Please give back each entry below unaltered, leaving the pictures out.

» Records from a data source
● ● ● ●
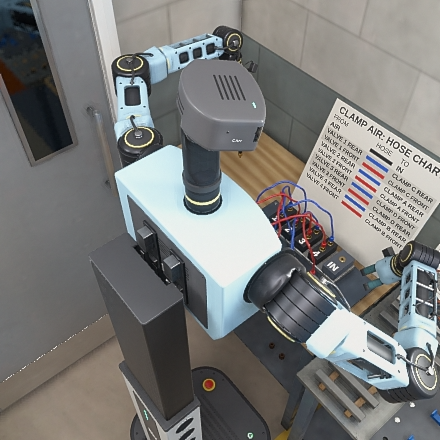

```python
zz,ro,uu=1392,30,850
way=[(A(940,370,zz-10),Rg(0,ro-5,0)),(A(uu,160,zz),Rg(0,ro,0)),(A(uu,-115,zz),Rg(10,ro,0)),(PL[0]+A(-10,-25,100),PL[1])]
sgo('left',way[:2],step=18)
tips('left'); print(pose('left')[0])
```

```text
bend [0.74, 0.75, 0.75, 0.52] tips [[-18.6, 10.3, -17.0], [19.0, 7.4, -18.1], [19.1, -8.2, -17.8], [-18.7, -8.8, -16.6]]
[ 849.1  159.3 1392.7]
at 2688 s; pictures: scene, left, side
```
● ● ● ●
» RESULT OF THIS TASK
```python
zz,ro,uu=1392,30,850
way=[(A(940,370,zz-10),Rg(0,ro-5,0)),(A(uu,160,zz),Rg(0,ro,0)),(A(uu,-115,zz),Rg(10,ro,0)),(PL[0]+A(-10,-25,100),PL[1])]
sgo('left',way[:2],step=18)
tips('left'); print(pose('left')[0])
```

```text
bend [0.74, 0.75, 0.75, 0.52] tips [[-18.6, 10.3, -17.0], [19.0, 7.4, -18.1], [19.1, -8.2, -17.8], [-18.7, -8.8, -16.6]]
[ 849.1  159.3 1392.7]
at 2688 s; pictures: scene, left, side
```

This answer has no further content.